Without clear, actionable, and traceable AI KPIs, businesses cannot effectively implement and leverage AI tools. KPIs provide direction and a framework that allow organizations to implement new technology with purpose.
As artificial intelligence continues to dominate every market, from healthcare to finance and beyond, businesses must understand the value of AI KPIs to maximize their ROI from these new integrations. As with Microsoft, IBM, and other leading AI-first enterprises, success lies in effectively planning, strategizing, and future-sight.
Specific ROI figures for generative AI can vary. AI implementations, in general, have shown benefits like 10x productivity gains and 80% automation of manual processes. Measuring generative AI ROI involves establishing clear KPIs aligned with business objectives.
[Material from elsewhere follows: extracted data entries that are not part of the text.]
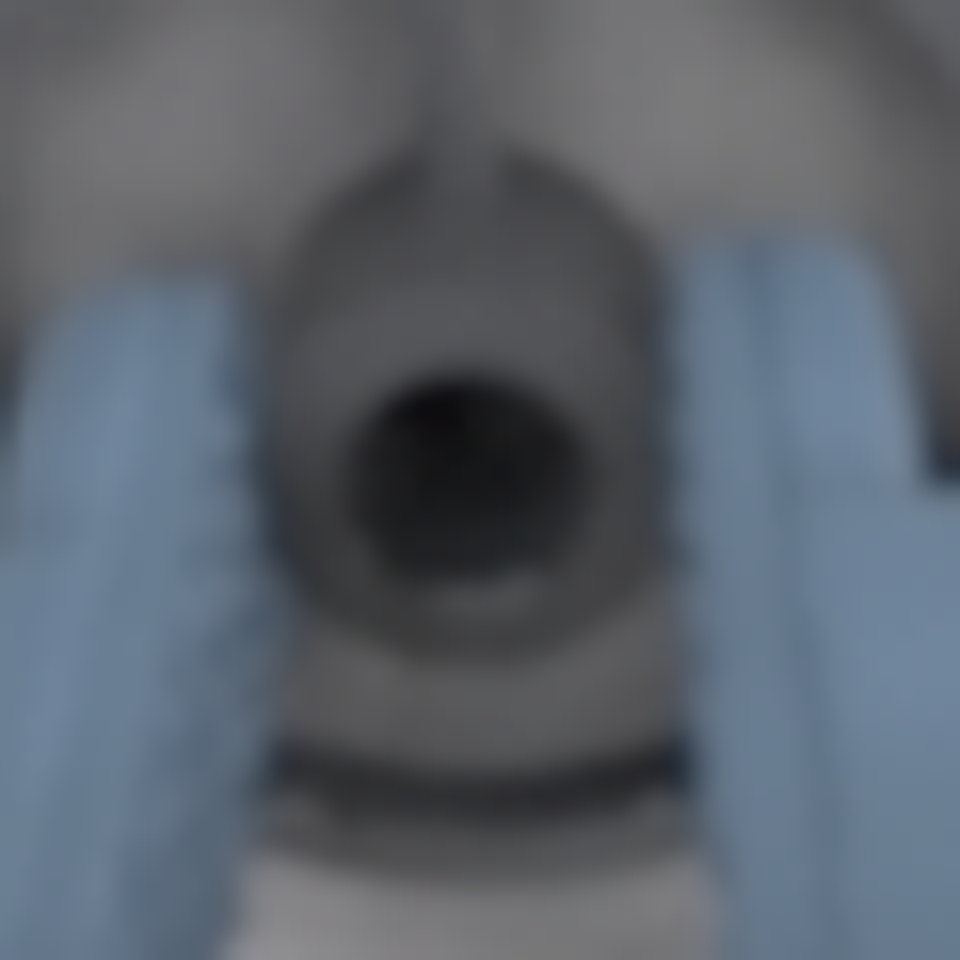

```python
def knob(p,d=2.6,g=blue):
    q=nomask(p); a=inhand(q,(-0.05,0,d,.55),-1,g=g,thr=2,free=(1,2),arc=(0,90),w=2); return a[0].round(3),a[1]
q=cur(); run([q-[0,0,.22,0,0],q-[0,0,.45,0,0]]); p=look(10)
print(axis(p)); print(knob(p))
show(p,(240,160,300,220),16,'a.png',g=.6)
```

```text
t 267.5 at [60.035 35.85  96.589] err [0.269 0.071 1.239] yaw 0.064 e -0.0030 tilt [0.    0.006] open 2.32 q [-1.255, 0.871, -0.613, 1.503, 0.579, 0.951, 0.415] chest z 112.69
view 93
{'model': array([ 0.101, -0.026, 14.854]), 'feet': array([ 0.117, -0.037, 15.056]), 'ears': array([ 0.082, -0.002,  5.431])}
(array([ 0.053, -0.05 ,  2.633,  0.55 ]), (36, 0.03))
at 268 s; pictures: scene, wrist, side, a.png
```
Exact profit figures for AI vary widely depending on implementation. AI is projected to generate $4.4 trillion annually across various industries. Actual profits depend on individual business implementations and effective AI ROI measurement strategies.
ROI in AI stands for Return on Investment. It refers to the measurable benefits and value of implementing AI technologies relative to the resources invested. Clear KPIs are crucial for effectively calculating AI ROI.
AI ROI can be substantial, with projections showing $4.4 trillion in annual revenue generation. Some companies have achieved 10x productivity gains and 80% automation of manual processes. Measuring AI ROI accurately requires clear KPIs tailored to specific business objectives.